The focus this year is once again STEM (Science, Technology, Engineering, and Mathematics) with a clear understanding of the critical role played by the Arts & Humanities in supporting deep understanding of those areas.


Details:


A) Sessions are one hour in length, and might be repeated depending on interest.
B) OK, so registration is not a lot per person, but it is, of course, waived for presenters (How kind of us, eh?)
B1) But - registration will include lunch this year! So yes, there is such a thing as a free lunch.
C) We are looking for both student-involved as well as non-student-involved sessions

This year we are going to continue what we started last year, in that we are going to try hard to fill the thirty Block 1 sessions (9:30 - 10:30) with primarily teacher & student team presentations - we want kids to have a chance to show the MLTI stuff they are doing both inside the classroom and out. Block 2's thirty sessions (11:00 - 12:00) will not be limited to student involved presentations.


And we are planning something special for Block 3 - a very cool and empowering "Super Session" with all participants involved!

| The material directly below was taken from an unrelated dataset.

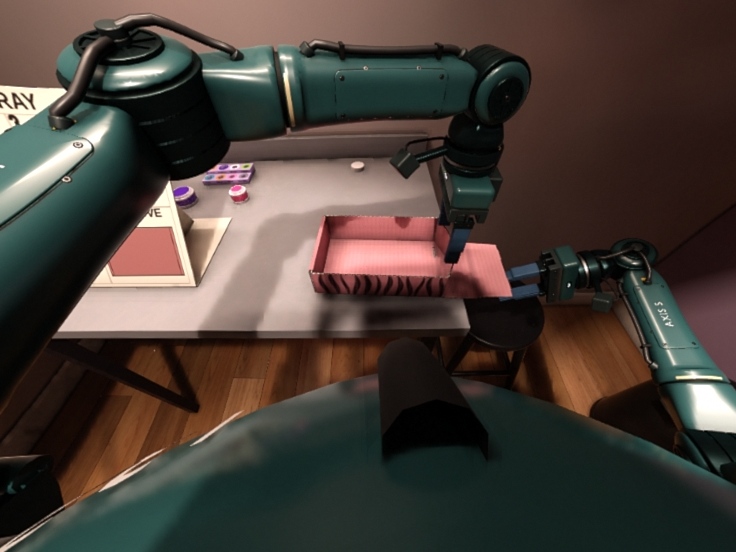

Not only will it be a great session, it will assure everyone is back in the brand new Hutchins Concert Hall for the door prizes and closing!

Here is a link to the conference clearinghouse page, where you can visit archives of past conferences to get an idea of how this has worked, as well as watch the current effort unfold:

Last year broke all expectations with over 640 folks in attendance, so we need all hands on deck, and are starting the recruitment early! Target for participation this year is 800.

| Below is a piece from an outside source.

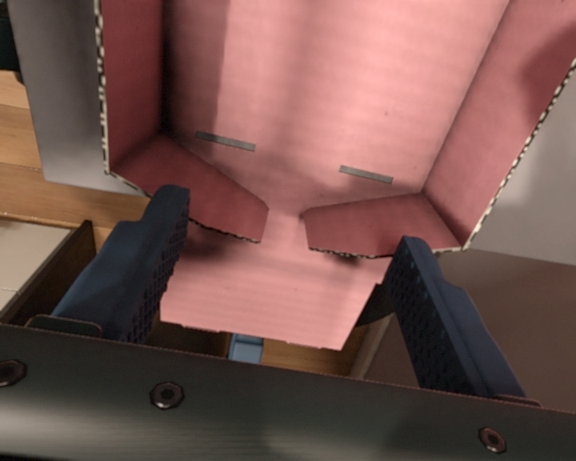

The focus is on hands-on, engaging uses of the technology with real-world, real-learning, real-teaching purposes. We want to connect people to people and not simply people to technology, and have everyone leaving this day more powerful than when they arrived.

Specifically, we are looking for sessions that will have folks leaving saying things like this:

"Wow - that was cool! I learned how to do some great stuff."

"The kids loved it. And I learned a trick or two as well. I wonder if we could..."

"I never knew I could do that... I'll have to play around with that."

"Hmmm... that looks like a college I could have some fun at."

"I guess I am pretty good at working with this computer."

"I hope I remember everything I learned!"

"Hey, let me show you something I learned in that last session."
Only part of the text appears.